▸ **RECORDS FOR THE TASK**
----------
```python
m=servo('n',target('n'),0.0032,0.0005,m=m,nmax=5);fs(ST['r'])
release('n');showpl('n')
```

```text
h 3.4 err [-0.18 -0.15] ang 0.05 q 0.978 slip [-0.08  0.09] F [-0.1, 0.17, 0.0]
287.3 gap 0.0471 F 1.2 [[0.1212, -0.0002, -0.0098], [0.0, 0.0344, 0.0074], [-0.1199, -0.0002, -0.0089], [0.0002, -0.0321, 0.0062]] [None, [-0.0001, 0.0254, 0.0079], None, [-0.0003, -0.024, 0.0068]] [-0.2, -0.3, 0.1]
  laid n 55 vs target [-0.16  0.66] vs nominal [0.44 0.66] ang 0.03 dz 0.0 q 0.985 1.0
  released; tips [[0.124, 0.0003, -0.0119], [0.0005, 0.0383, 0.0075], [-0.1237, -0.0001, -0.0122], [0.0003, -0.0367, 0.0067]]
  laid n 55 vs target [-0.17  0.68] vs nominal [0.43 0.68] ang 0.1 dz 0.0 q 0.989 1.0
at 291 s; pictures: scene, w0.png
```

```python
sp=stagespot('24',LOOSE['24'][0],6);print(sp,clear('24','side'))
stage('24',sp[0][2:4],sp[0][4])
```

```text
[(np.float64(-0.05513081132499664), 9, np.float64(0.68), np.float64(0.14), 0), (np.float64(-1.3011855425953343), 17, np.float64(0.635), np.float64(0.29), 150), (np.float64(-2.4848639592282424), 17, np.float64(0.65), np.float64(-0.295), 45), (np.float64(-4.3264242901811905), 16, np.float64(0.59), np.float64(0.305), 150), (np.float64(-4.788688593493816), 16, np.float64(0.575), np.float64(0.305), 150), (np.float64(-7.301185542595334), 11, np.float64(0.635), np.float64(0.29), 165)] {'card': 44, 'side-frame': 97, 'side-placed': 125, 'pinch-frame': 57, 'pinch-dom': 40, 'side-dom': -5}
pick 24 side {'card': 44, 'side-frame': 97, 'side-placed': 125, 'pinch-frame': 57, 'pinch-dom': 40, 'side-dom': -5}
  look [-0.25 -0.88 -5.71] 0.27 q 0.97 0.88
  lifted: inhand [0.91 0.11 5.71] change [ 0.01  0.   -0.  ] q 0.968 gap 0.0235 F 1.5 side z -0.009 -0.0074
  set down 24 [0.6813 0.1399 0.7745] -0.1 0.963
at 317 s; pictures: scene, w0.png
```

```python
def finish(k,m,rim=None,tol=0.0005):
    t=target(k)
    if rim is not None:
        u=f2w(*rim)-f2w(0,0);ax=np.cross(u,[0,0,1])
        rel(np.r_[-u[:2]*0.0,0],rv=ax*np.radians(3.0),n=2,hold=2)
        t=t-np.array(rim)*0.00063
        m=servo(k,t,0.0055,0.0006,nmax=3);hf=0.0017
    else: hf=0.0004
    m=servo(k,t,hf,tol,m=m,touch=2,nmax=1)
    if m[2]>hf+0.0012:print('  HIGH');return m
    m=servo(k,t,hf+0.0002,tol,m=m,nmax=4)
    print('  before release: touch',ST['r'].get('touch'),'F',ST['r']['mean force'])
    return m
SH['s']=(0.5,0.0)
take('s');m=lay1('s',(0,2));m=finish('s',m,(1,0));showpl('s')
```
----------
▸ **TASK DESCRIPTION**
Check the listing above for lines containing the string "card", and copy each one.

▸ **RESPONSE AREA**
[(np.float64(-0.05513081132499664), 9, np.float64(0.68), np.float64(0.14), 0), (np.float64(-1.3011855425953343), 17, np.float64(0.635), np.float64(0.29), 150), (np.float64(-2.4848639592282424), 17, np.float64(0.65), np.float64(-0.295), 45), (np.float64(-4.3264242901811905), 16, np.float64(0.59), np.float64(0.305), 150), (np.float64(-4.788688593493816), 16, np.float64(0.575), np.float64(0.305), 150), (np.float64(-7.301185542595334), 11, np.float64(0.635), np.float64(0.29), 165)] {'card': 44, 'side-frame': 97, 'side-placed': 125, 'pinch-frame': 57, 'pinch-dom': 40, 'side-dom': -5}
pick 24 side {'card': 44, 'side-frame': 97, 'side-placed': 125, 'pinch-frame': 57, 'pinch-dom': 40, 'side-dom': -5}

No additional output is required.